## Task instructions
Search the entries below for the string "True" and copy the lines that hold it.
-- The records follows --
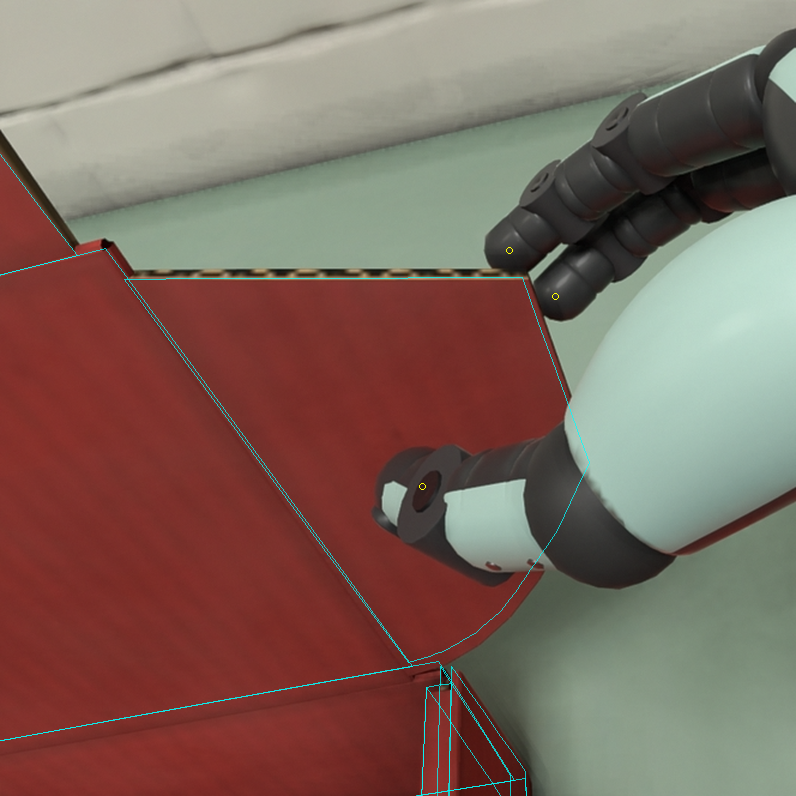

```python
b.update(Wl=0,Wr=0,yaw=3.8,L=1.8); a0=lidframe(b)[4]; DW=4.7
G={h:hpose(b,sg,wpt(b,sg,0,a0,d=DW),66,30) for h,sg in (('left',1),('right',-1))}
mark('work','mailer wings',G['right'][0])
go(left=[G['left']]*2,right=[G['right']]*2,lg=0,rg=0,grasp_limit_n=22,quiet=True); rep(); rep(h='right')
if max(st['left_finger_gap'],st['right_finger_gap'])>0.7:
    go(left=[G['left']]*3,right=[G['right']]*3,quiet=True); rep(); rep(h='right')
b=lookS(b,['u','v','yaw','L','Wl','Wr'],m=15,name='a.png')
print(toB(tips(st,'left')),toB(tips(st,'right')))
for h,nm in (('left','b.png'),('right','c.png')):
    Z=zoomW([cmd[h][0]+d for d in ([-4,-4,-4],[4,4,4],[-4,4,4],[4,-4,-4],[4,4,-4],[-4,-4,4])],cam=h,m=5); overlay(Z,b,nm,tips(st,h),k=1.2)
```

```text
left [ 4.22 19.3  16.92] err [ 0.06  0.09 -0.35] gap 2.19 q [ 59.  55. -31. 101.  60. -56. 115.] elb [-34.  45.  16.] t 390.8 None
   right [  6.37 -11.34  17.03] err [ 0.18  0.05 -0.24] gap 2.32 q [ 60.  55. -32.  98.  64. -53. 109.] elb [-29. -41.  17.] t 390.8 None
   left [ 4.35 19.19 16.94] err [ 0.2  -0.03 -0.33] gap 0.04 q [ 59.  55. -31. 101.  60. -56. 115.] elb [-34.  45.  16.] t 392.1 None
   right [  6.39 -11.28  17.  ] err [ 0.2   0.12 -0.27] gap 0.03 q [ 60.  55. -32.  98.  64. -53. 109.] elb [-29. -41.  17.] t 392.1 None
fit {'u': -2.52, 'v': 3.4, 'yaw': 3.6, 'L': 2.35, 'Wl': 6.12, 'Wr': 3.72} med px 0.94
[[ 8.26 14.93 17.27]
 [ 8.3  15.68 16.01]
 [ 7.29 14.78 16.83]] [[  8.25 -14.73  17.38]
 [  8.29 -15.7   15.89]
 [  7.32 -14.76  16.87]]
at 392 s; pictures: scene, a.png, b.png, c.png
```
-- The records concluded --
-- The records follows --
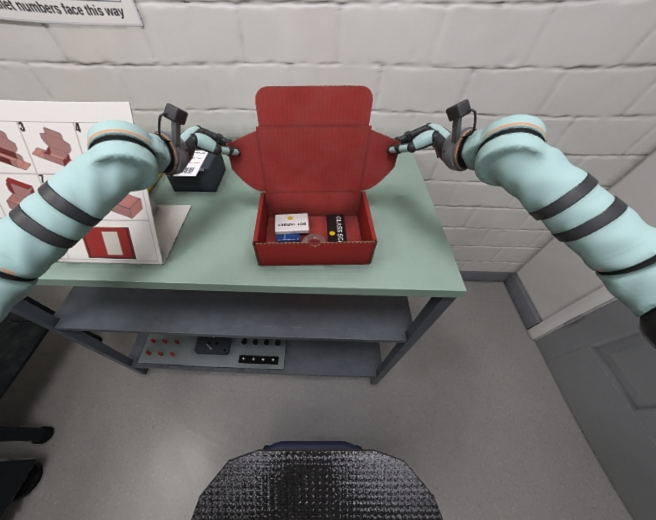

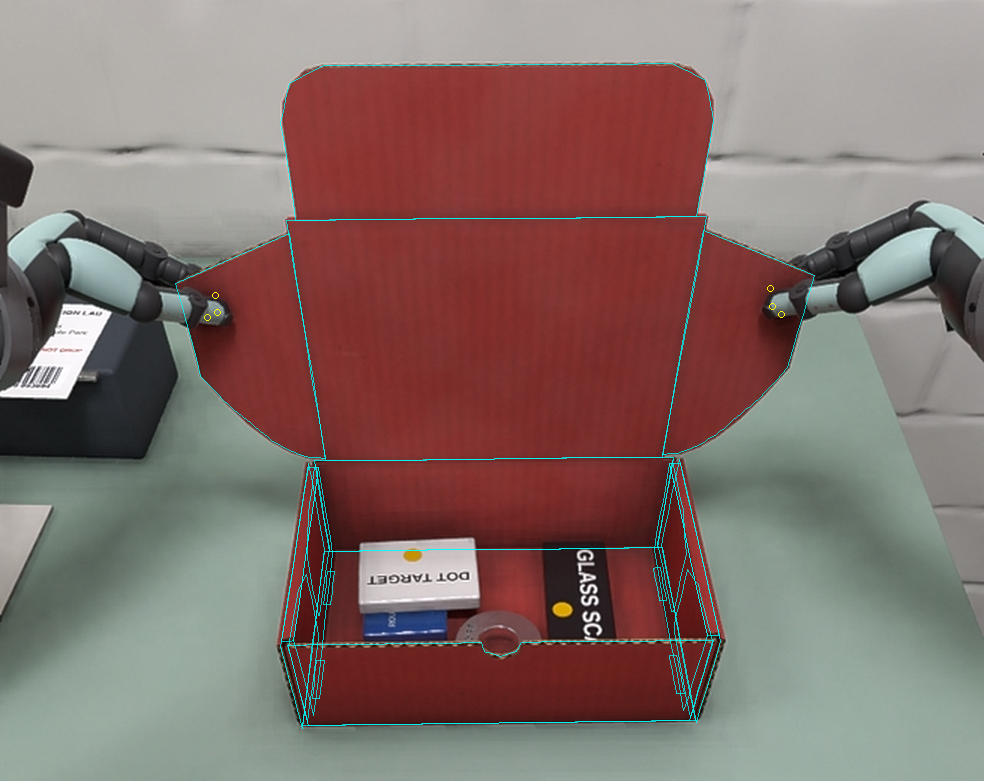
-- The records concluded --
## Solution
go(left=[G['left']]*2,right=[G['right']]*2,lg=0,rg=0,grasp_limit_n=22,quiet=True); rep(); rep(h='right')
    go(left=[G['left']]*3,right=[G['right']]*3,quiet=True); rep(); rep(h='right')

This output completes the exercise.